Techno-economic comparison of sCO2 cycles for particle-based CSP at design-point conditions

Abstract

In this work, we compare the techno-economic performance of supercritical carbon dioxide power cycles integrated in a particle CSP system. We model four core cycle configurations: simple (with optional bypass), recompression (with optional bypass), partial cooling, and turbine split flow, which each demonstrate different benefits in a CSP system, such as high efficiency, low cost, or large HTF temperature differences. We parametrically sweep cycle design variables for each configuration. The set of power cycle performance results are then combined with a design point particle CSP system model which calculates the system specific cost. The simple cycle and turbine split flow cycles have the best performance in the baseline results, with system specific costs of 5,912 and 5,899 $/kWe respectively.

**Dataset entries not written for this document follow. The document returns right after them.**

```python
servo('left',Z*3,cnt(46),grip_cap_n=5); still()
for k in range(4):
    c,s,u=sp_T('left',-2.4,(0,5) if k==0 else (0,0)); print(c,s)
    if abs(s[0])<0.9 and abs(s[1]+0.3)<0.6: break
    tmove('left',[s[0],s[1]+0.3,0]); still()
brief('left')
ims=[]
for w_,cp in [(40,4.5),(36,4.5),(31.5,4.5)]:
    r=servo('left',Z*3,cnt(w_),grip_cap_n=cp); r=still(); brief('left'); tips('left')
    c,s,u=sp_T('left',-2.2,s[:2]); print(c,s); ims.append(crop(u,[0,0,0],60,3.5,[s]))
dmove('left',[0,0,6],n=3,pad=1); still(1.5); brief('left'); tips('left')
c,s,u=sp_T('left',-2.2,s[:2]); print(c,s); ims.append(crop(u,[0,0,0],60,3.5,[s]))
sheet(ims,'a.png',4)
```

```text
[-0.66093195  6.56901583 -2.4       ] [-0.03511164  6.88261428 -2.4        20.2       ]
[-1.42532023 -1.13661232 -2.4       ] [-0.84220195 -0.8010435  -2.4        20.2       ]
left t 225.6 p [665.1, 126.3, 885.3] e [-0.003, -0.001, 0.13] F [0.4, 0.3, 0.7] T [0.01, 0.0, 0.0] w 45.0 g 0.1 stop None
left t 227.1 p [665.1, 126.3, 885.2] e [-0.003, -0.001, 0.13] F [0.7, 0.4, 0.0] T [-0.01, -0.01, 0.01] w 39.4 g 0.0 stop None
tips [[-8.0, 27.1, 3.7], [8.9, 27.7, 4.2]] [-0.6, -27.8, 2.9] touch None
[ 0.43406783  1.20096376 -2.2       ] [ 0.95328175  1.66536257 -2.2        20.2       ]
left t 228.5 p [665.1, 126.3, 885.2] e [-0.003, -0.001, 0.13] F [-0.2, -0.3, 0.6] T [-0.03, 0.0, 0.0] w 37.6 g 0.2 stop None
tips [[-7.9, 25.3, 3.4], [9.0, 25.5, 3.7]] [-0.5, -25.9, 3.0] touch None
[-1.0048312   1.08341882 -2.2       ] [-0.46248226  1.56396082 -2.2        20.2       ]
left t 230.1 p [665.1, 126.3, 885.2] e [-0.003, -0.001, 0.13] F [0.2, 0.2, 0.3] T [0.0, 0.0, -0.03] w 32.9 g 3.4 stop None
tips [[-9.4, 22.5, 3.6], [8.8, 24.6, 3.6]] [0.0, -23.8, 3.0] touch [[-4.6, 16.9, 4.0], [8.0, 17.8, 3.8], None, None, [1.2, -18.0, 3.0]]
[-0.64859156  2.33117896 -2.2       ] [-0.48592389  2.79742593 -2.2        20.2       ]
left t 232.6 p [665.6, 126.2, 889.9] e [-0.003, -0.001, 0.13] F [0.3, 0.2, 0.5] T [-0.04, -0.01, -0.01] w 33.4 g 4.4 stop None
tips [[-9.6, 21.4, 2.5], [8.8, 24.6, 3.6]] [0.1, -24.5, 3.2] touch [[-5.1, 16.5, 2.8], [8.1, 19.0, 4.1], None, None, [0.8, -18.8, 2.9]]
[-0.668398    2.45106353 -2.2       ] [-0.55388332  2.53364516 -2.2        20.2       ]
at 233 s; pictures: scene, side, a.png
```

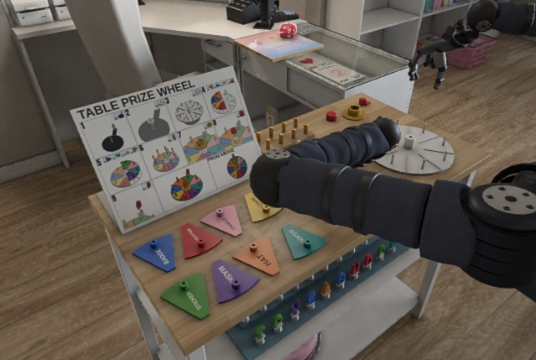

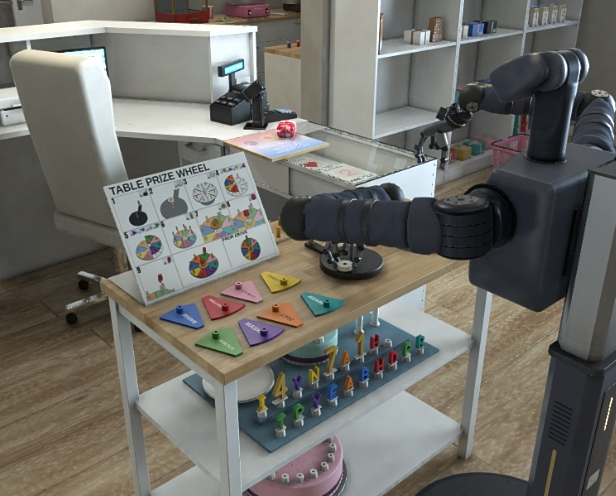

In addition to the baseline set of results, we also vary key parameters and costs in a sensitivity study. The cycle designs with the best system performance limit their efficiency to ∼45 %, despite demonstrating higher maximum efficiencies, due to the rapid increase in cost of recuperation as efficiencies rise. The simple cycle has strong performance in the analysis and is on average only 1.4 % worse than the optimal configuration. Lowered turbine inlet temperatures from the sensitivity study improve performance by reducing the PHX and turbine cost. Decreasing the inlet temperature from 700 to 625 °C results in an >8 % decrease in system specific cost. Future work should expand sensitivity analyses to colder turbine inlet temperatures and calculate system performance by simulating annual performance with off-design solar and cycle component models.